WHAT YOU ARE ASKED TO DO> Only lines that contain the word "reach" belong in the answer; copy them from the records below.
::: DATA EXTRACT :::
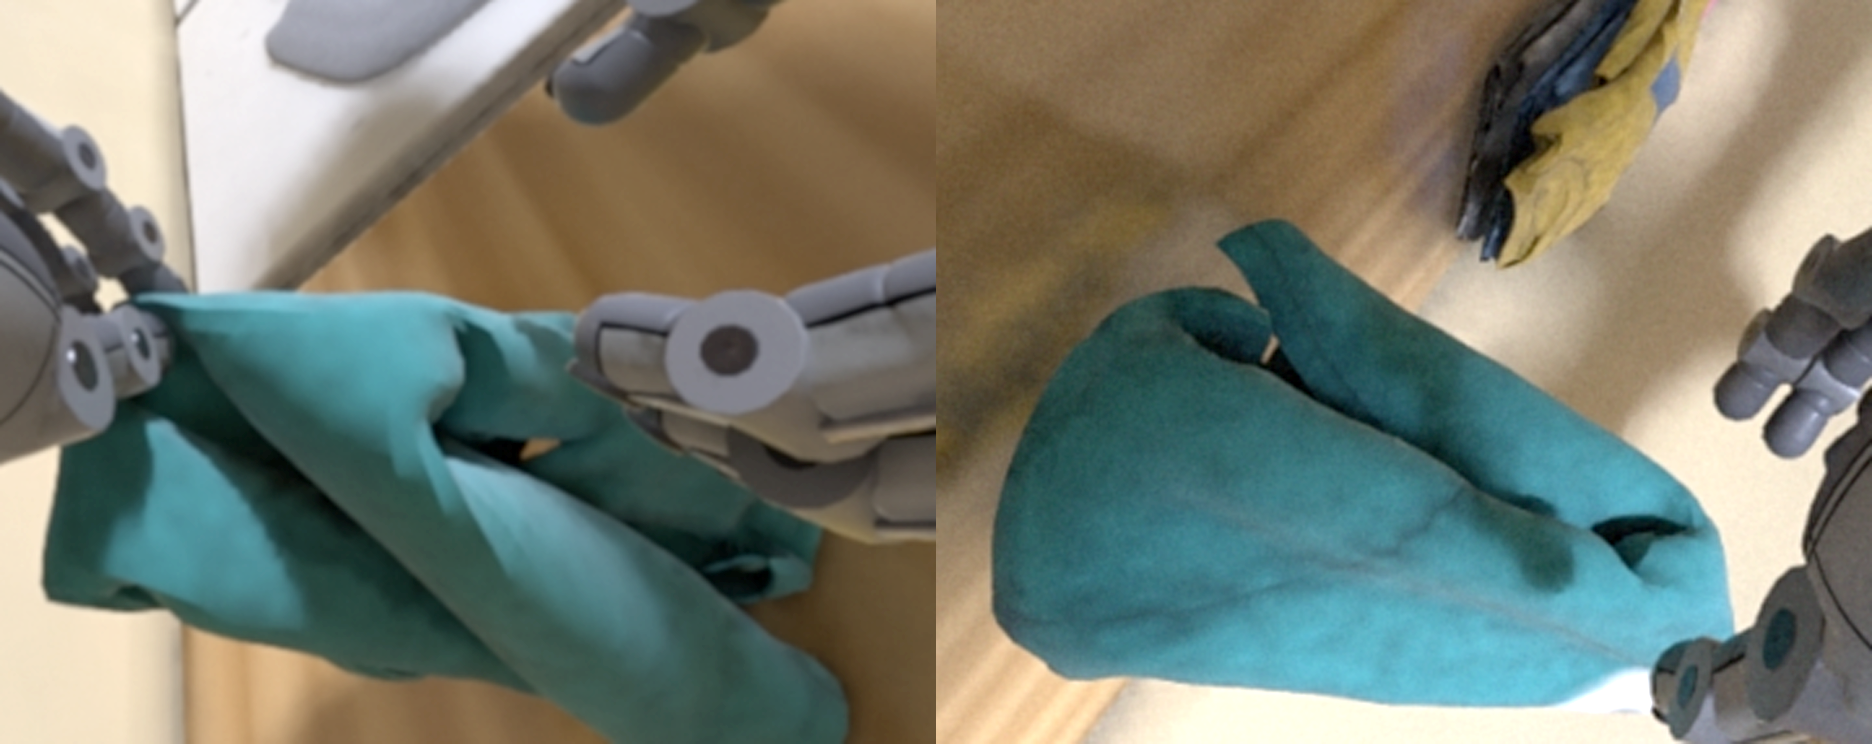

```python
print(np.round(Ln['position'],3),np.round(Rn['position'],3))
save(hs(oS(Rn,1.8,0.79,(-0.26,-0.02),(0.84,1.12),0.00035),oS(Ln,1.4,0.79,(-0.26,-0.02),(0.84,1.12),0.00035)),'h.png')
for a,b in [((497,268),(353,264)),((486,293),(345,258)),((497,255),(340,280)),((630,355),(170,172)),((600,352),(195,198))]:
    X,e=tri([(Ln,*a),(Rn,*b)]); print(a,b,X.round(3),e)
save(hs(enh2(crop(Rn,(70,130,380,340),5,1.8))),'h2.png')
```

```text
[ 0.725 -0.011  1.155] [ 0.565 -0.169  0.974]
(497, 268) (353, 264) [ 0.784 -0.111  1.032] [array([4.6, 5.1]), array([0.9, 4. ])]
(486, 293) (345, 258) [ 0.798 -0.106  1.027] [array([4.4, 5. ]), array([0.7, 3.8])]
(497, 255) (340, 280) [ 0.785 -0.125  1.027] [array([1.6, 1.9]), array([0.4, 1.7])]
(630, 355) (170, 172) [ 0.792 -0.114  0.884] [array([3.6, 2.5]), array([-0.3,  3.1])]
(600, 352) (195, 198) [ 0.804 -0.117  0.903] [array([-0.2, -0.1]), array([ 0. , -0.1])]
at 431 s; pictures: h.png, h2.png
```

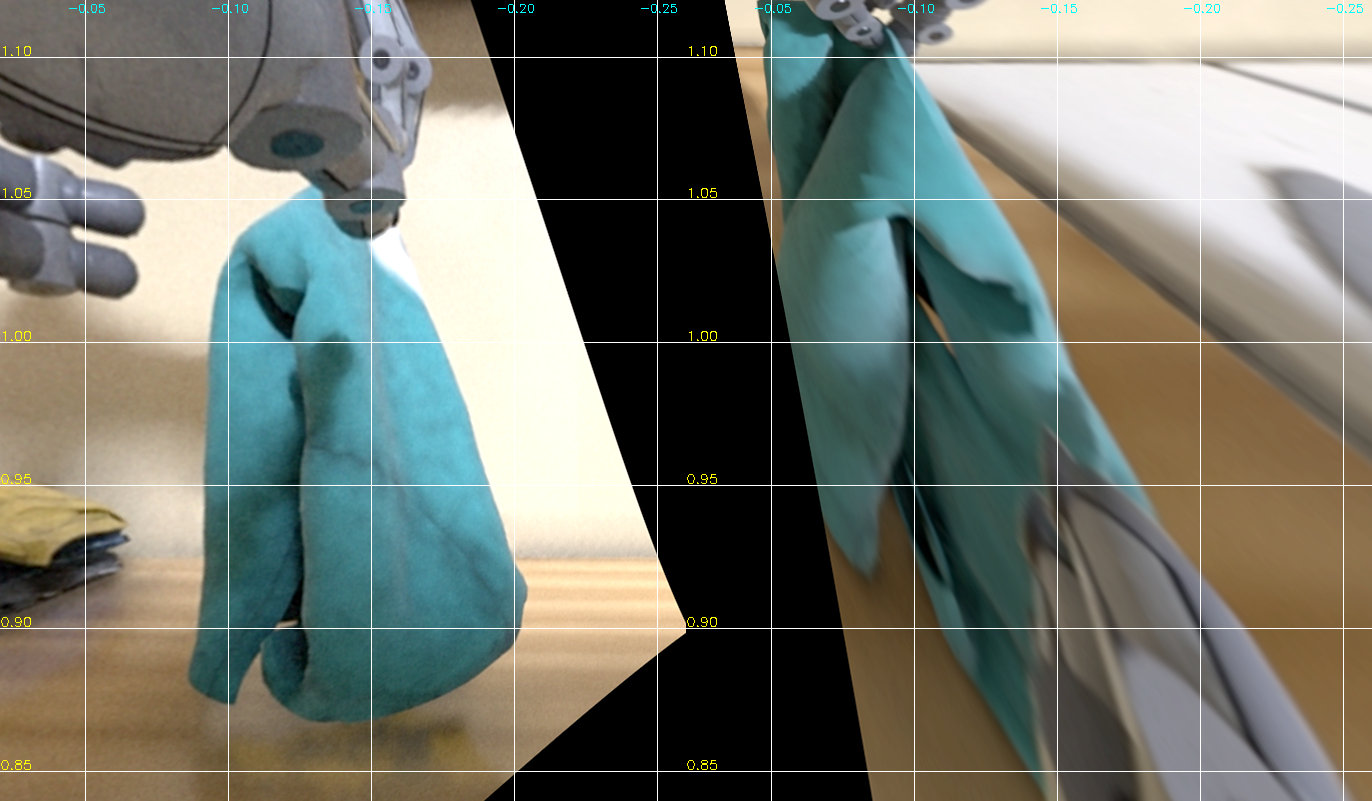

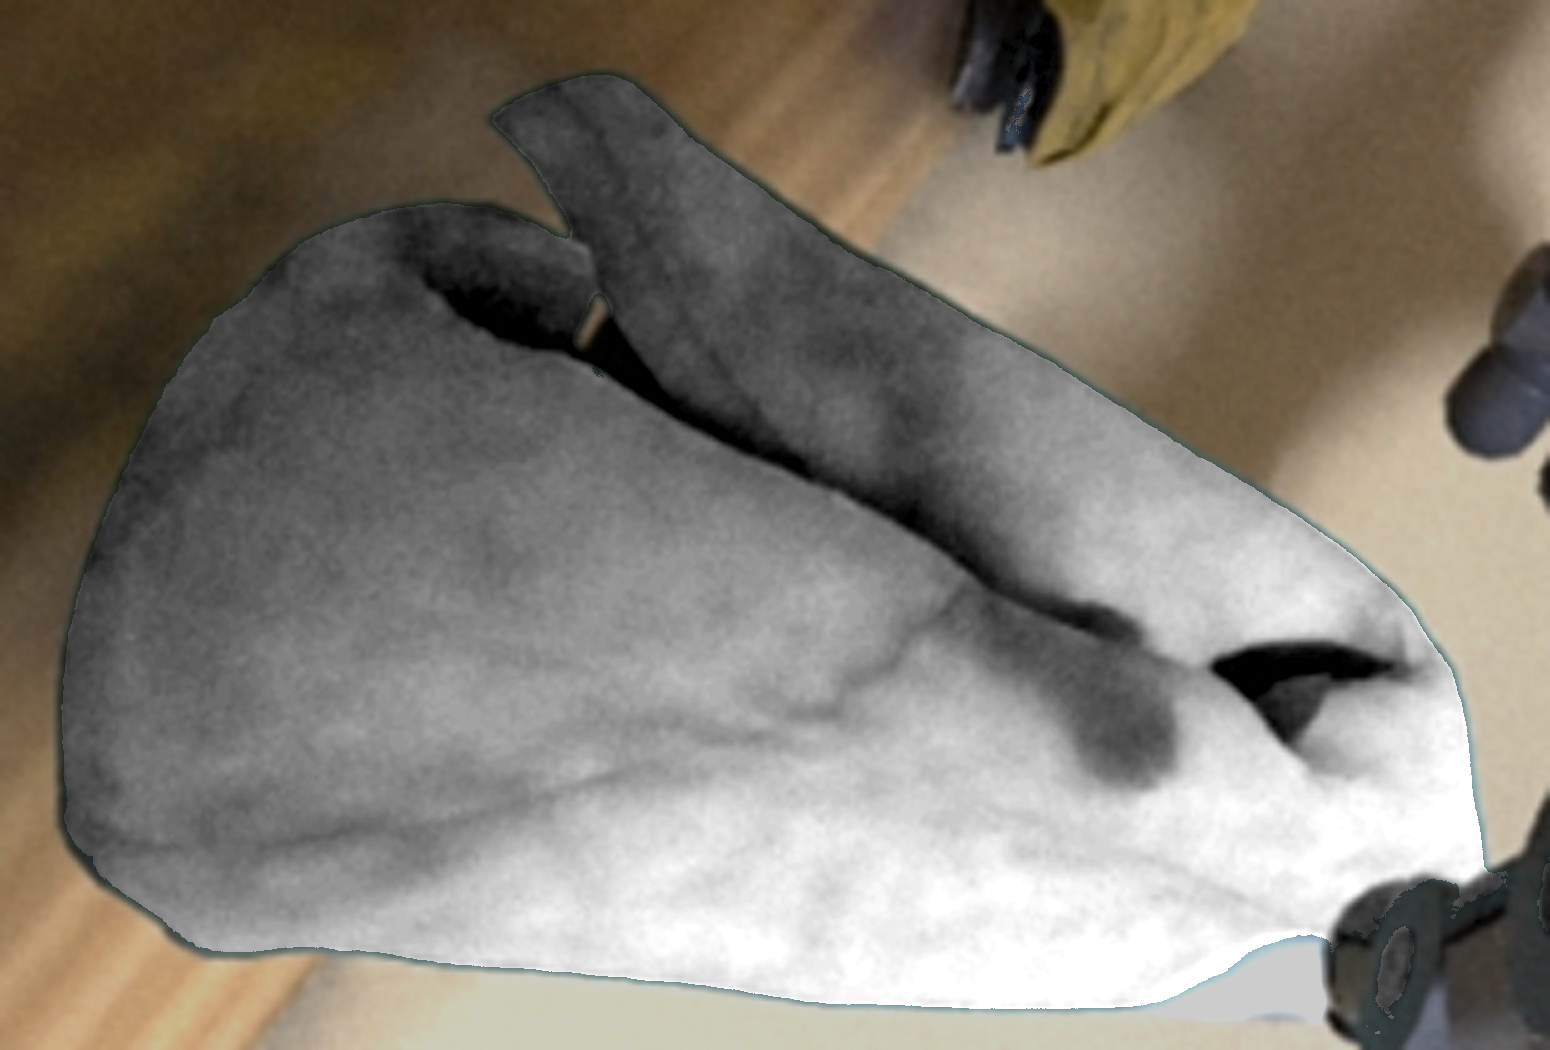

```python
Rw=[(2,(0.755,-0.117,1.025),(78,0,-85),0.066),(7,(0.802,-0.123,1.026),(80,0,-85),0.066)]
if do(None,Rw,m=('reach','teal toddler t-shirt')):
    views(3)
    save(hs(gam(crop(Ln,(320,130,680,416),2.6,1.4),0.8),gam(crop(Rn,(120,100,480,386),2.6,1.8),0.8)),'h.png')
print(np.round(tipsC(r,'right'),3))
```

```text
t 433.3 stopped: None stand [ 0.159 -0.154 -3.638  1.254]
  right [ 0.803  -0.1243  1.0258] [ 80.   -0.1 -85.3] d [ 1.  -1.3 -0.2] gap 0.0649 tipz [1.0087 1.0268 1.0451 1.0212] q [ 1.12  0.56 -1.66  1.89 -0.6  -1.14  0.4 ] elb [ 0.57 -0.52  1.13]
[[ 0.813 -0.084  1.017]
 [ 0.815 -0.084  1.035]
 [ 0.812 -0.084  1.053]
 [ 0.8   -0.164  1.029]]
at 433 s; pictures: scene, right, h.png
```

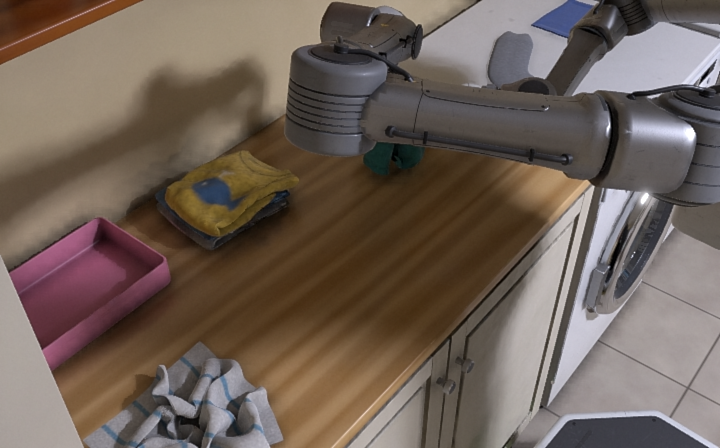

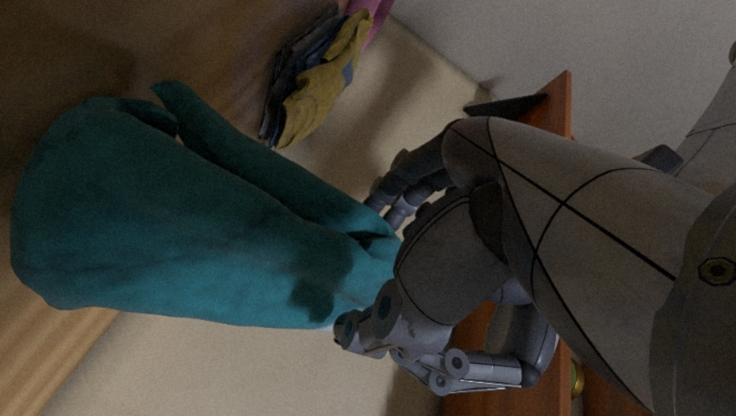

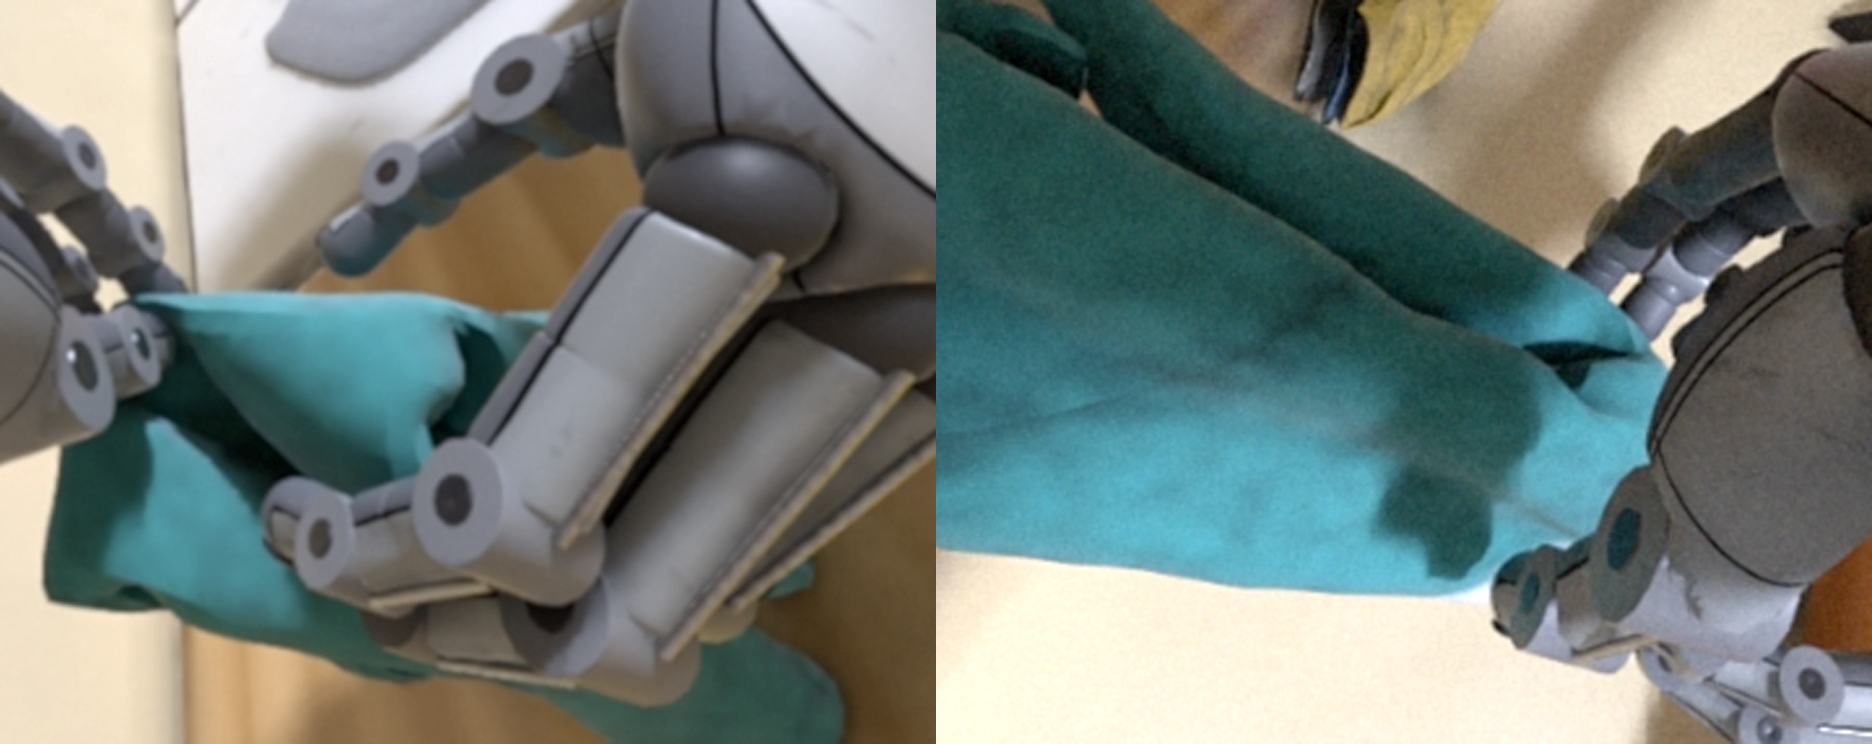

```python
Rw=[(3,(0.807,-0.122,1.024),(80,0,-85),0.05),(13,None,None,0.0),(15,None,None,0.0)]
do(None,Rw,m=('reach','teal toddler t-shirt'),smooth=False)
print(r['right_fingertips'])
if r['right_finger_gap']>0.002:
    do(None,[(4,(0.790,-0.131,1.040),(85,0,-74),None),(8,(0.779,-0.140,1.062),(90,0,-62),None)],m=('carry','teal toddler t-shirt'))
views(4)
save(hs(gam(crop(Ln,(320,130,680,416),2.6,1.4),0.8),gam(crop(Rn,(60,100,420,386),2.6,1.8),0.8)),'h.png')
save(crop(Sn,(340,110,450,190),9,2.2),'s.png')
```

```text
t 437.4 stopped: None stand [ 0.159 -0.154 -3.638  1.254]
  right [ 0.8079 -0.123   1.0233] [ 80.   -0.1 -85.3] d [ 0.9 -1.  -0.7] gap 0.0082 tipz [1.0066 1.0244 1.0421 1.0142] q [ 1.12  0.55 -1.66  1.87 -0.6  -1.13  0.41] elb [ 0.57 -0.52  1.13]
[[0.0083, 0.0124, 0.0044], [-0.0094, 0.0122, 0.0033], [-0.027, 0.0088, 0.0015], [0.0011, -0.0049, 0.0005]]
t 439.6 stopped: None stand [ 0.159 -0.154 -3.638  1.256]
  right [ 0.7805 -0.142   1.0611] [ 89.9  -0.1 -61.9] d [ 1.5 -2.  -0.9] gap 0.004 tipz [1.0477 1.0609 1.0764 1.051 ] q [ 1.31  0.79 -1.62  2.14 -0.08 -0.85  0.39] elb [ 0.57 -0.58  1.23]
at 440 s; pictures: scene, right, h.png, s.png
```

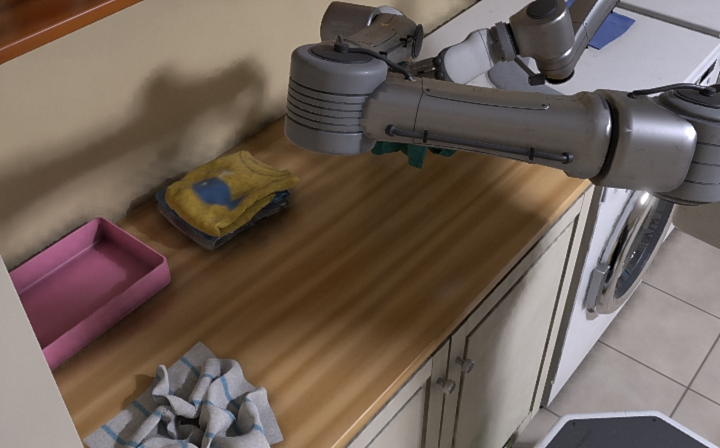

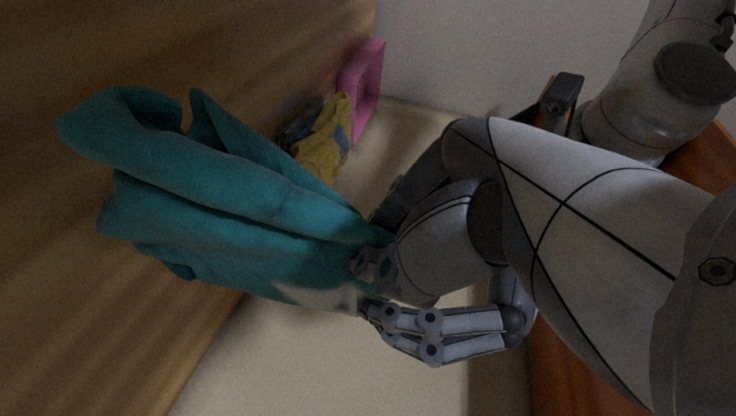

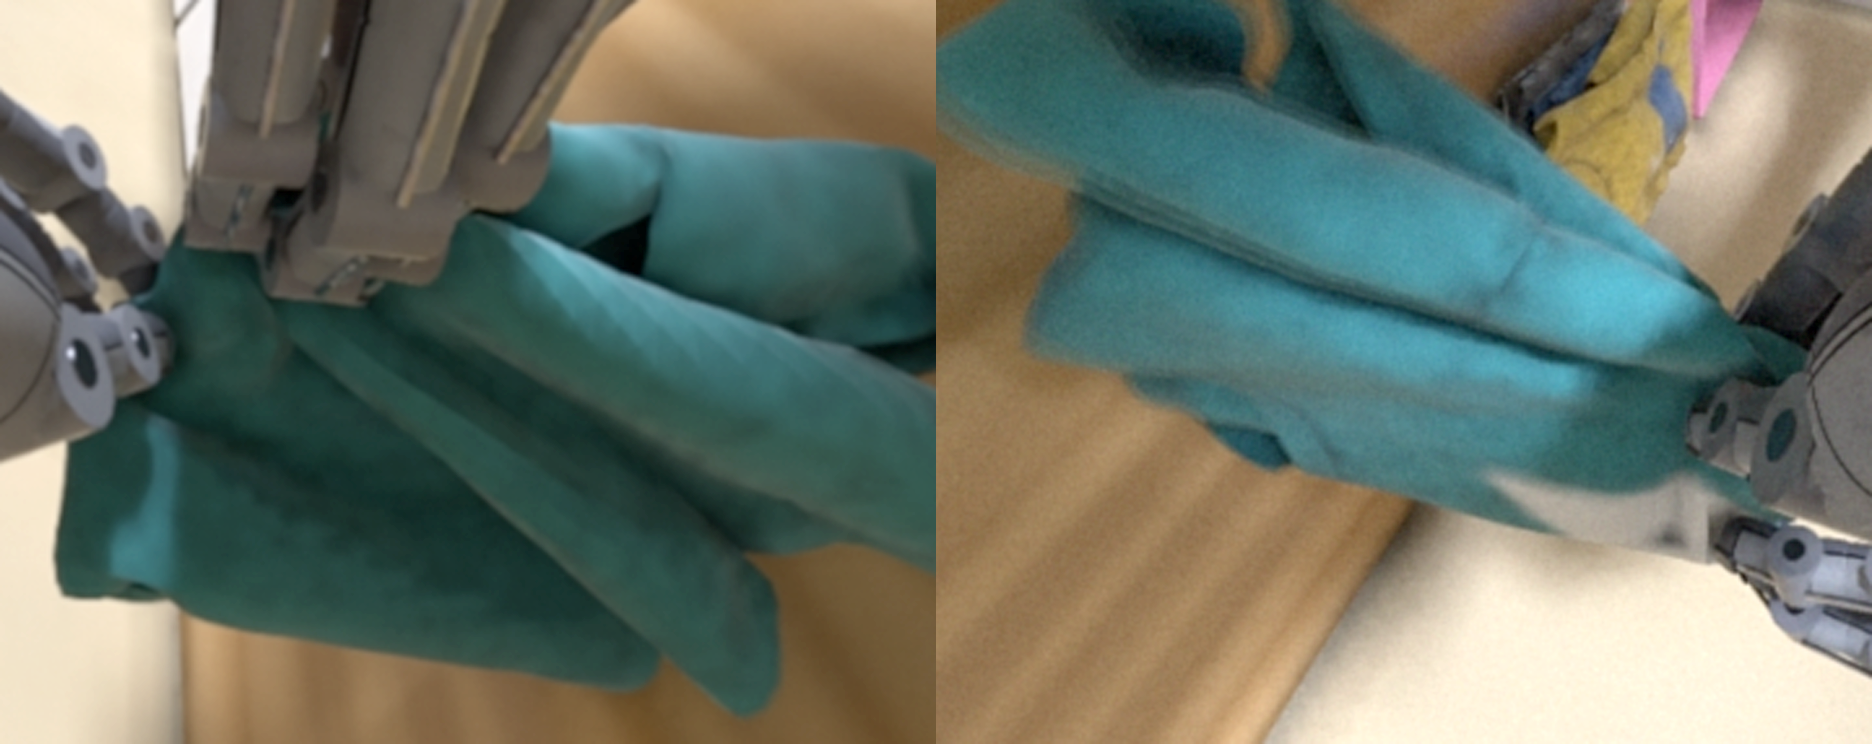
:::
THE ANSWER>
if do(None,Rw,m=('reach','teal toddler t-shirt')):
do(None,Rw,m=('reach','teal toddler t-shirt'),smooth=False)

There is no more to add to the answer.